Article
The Innovation Intelligence Curve: Where Does Your Company Stand?
What would it take to make innovation inside a company as intelligent as the technology outside it?
June 12, 2025

What would it take to make innovation inside a company as intelligent as the technology outside it?
That’s the question we’ve found ourselves returning to in conversations with leaders over the past year. Everyone is experimenting with AI tools, but few have figured out how to integrate AI into the way innovation happens in a consistent, scaled way.
In this piece, we offer a practical framework for thinking about what it means to embed AI into the infrastructure of innovation and how its role might evolve over time.
From Tools to Systemic Advantage
We’ve seen firsthand how incremental uses of generative AI tools, like summarizing research or rewriting slides, can help at the margins. But the real breakthroughs come when AI is embedded into the broader systems that power innovation.
An AI-first system can deliver compounding returns, not just one-off boosts. For example, it creates structural advantages in:
- Speed. At Unilever , teams use digital twins and simulations to test product concepts virtually - cutting time-to-concept in by half and dramatically accelerating early stage innovation.

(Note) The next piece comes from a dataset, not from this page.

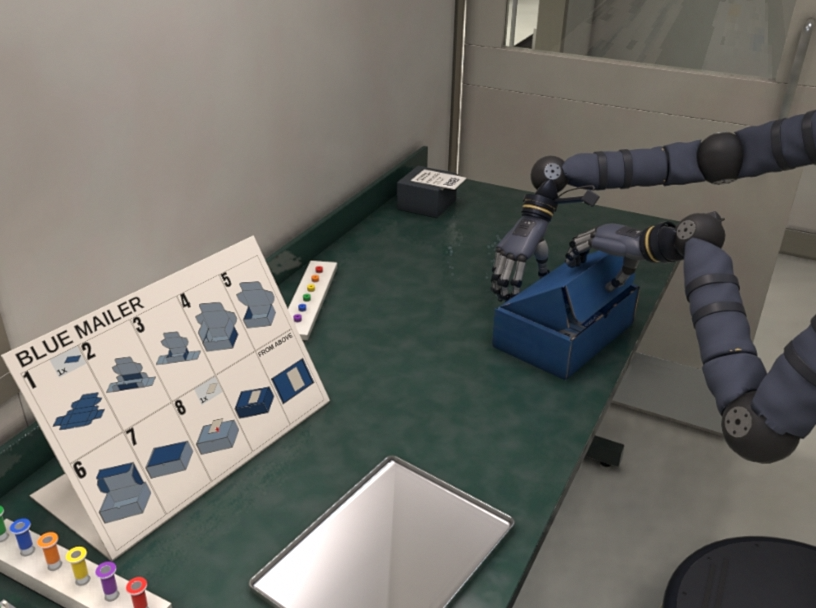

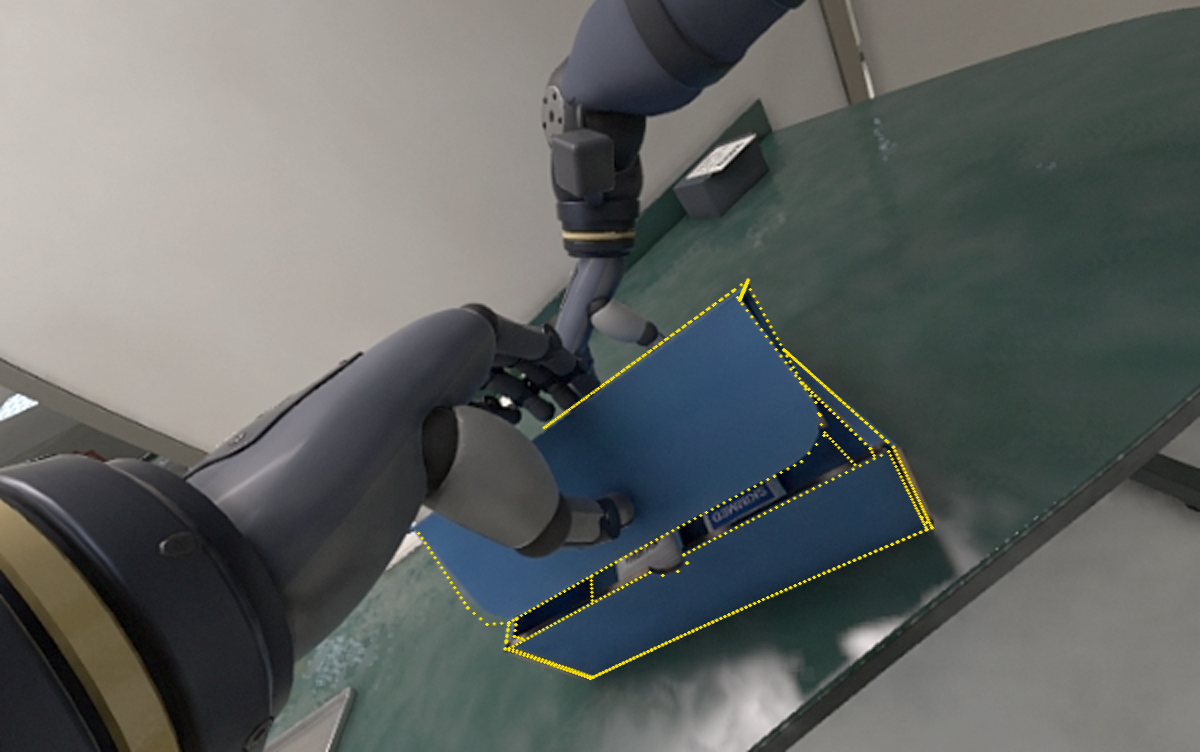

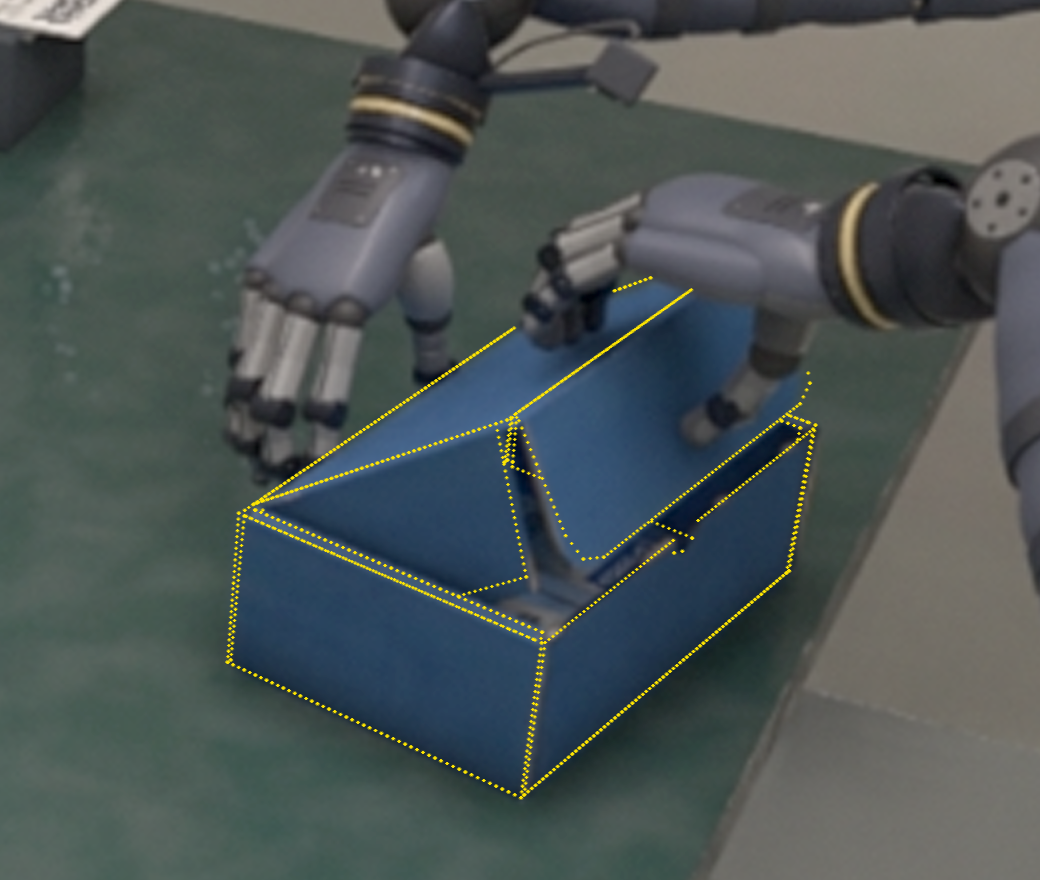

- Precision. At Moderna, an AI-enabled R&D platform links over 200 scientists and synthesizes data across experiments, surfacing the most promising mRNA candidates weeks earlier than traditional methods.
- De-risked bets. At Ocado Group, machine learning continuously analyzes overlapping innovation pilots and reallocates resources in real time - helping teams shut down duplicative work and double down on higher return experiments.
These advantages aren’t just hypothetical. A growing number of companies are beginning to prove them out. Netflix’s algorithms now guide everything from content bets to creative briefs, illustrating how AI can become embedded across the entire innovation chain. Siemens, meanwhile, is using AI across its industrial platforms, from using machine learning to optimize turbine design to predictive maintenance across smart factories.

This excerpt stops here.